Я подставляла табуреты, доставала и доставала тарелки, хотелось кормить и наливать. Мама любила застолья, любила людей. Пусть говорят о ней, вспоминают. Будут рядом...
...помню, Юлька, мы с твоим братом поймали в речке двух ершиков, принесли твоей маме, она почистила их и суп нам из двух рыбок сварила – не поленилась...
...красивая она была до старости и веселая, всего месяц назад на моем дне рождения отплясывала. Обрадовалась бы, увидев, как мы тут сидим...
...каждый день ее из окошка видела. В любую погоду – подтянутая, сумки с бумагами и книгами – на работу...
...на рынке с ней встретились, в руках полные сетки – говорит: внукам вкусненькое купила, прибегут ведь голодные...
– Юлька, я тоже долго мучился, не мог смириться. И знаешь, я разговариваю с мамой, как будто она где-то есть и меня слышит. Только так я смог успокоиться...
После этих слов прорвало шлюзы в сердце. Слезы обрушились из меня, как воды с потолка квартиры.

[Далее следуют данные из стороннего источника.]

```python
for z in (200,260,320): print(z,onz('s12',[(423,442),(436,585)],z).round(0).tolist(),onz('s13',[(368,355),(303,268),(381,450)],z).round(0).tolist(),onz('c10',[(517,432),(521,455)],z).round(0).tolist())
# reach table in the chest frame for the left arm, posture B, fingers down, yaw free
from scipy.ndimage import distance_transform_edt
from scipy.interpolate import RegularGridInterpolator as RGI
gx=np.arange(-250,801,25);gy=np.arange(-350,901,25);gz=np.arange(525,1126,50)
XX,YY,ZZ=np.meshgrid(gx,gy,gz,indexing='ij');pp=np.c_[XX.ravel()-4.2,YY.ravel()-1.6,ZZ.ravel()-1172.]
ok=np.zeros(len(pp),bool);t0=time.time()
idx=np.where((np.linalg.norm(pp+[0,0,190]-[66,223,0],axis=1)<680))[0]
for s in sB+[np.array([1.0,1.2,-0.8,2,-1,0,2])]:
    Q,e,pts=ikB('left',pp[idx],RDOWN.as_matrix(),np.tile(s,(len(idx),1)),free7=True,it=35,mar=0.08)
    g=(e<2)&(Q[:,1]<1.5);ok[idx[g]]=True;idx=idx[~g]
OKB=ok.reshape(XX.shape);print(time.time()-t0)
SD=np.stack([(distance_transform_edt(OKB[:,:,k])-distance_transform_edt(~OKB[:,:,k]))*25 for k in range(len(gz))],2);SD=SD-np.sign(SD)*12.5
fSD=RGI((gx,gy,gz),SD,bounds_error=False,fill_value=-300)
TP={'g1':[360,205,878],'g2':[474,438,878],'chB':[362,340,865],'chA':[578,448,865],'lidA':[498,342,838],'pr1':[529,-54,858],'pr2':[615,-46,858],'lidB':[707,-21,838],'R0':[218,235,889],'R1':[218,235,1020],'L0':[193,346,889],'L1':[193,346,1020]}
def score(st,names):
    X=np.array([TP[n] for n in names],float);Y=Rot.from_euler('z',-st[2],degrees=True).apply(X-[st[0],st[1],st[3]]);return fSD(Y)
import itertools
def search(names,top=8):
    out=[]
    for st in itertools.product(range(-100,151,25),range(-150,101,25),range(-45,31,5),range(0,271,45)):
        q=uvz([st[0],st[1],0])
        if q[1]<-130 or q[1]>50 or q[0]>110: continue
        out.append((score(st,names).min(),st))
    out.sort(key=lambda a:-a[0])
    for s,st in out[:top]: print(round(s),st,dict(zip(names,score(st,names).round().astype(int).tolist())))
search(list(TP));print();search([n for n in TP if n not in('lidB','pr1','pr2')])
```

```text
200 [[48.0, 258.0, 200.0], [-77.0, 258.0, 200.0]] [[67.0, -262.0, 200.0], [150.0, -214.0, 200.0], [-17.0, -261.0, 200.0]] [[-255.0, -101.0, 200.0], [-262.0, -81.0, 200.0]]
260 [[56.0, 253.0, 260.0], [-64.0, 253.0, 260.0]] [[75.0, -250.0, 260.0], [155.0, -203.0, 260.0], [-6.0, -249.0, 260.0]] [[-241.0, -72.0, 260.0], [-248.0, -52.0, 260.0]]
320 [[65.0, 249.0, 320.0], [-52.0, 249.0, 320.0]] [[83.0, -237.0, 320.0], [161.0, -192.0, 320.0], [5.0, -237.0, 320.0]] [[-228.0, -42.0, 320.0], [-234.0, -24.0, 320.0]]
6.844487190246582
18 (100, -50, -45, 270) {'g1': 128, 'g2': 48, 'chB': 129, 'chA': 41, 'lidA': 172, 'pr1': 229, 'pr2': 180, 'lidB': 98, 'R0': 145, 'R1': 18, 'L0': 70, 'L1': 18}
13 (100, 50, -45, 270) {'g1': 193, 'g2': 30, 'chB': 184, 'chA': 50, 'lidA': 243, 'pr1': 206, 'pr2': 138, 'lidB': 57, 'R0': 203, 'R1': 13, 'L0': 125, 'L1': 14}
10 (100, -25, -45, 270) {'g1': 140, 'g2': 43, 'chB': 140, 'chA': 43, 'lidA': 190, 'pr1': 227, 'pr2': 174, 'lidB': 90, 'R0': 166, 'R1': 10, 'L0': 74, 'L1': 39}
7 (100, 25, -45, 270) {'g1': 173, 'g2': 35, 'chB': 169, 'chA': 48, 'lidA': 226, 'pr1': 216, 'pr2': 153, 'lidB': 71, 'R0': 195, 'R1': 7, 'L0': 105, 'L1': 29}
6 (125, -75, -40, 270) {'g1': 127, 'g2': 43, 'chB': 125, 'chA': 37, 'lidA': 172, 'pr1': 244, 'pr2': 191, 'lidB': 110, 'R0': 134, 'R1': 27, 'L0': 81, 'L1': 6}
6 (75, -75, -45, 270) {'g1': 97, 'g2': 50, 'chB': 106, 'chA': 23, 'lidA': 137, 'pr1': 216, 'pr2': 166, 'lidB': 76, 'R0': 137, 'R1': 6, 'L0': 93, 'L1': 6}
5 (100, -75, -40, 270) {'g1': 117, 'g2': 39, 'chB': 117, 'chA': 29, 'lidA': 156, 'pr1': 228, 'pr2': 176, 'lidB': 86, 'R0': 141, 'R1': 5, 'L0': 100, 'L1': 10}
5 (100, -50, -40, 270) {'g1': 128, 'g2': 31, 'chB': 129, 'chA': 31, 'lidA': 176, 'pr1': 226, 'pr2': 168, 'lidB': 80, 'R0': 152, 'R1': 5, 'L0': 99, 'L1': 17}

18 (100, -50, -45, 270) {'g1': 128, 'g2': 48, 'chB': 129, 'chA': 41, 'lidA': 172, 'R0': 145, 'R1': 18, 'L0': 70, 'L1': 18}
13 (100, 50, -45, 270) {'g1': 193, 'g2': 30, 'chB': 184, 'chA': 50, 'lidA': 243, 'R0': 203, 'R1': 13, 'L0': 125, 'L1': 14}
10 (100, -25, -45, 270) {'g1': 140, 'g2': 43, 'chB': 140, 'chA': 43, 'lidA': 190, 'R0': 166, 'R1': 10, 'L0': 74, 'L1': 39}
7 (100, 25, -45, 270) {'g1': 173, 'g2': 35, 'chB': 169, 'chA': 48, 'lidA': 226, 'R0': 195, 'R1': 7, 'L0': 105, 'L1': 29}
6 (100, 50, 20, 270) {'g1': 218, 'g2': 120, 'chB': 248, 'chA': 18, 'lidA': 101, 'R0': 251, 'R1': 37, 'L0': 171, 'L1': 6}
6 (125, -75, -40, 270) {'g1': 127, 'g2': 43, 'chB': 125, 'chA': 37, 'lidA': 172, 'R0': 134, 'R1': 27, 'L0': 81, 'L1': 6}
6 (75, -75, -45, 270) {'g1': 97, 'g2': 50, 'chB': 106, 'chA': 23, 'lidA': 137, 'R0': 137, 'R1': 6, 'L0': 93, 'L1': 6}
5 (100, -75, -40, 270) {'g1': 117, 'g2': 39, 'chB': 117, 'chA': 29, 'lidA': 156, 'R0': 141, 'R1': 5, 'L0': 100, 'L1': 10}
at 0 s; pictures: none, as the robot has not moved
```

Вода лилась ручьями. Во всех комнатах. По всем углам. По всем пределам.
В Питере началась оттепель.
И вся громада остроконечных сосулек обернулась рыданиями...
I’ve loved, I’ve laughed and cried,
I’ve had my fill – my share of losing.
But now, as tears subside,
I find it all so amusing[4].
В день похорон матери расцвел бабушкин амариллис. Алый.
Оказалось, он распускается не только к радостным датам, но и к знаменательным... А знаменательные бывают – печальными. Это дополнило семейную легенду.
Если понимать интенсивность как яркость, силу и энергию, то мать прожила интенсивную жизнь.
Для меня же интенсивной терапией оказались дни маминой болезни и ухода: я вылечилась от детства, хоть и не стремилась к этому. Но смерть лечит не спрашивая – никто теперь не назовет меня дочкой, разве что по ошибке...
После похорон брат признался, что хотел бы забыть этот месяц маминого пребывания в больнице и помнить ее такой, какой она была до инсульта. На что я ответила, что этот месяц был частью ее пути. И мне не удастся его забыть.
Ночью моей подруге приснился сон:
– Вижу: на бульваре мама твоя – молодая, щеки розовые, радостная – словно свет от нее исходит. Идет тебе навстречу и машет рукой. Но вдруг останавливается, не доходя, и сворачивает.
И вы расходитесь каждый своей дорогой: мама своим путем, ты – своим...
...I did it my way.
Мне стало трудно писать. Наверно, это связано с бессвязностью моего внутреннего состояния. С уходом мамы какой-то важный этап жизни окончился, а новый не начался – хотя что такое новый? На самом деле жизнь течет все так же, просто мне кажется, что я выпала из нее. Но и это не совсем верно. Мне как раз хочется жить! Очень хочется. Просто одеться и идти – не разбирая дороги... Во мне такая мешанина чувств и переживаний, что сама путаюсь. Запутавшись, засыпаю.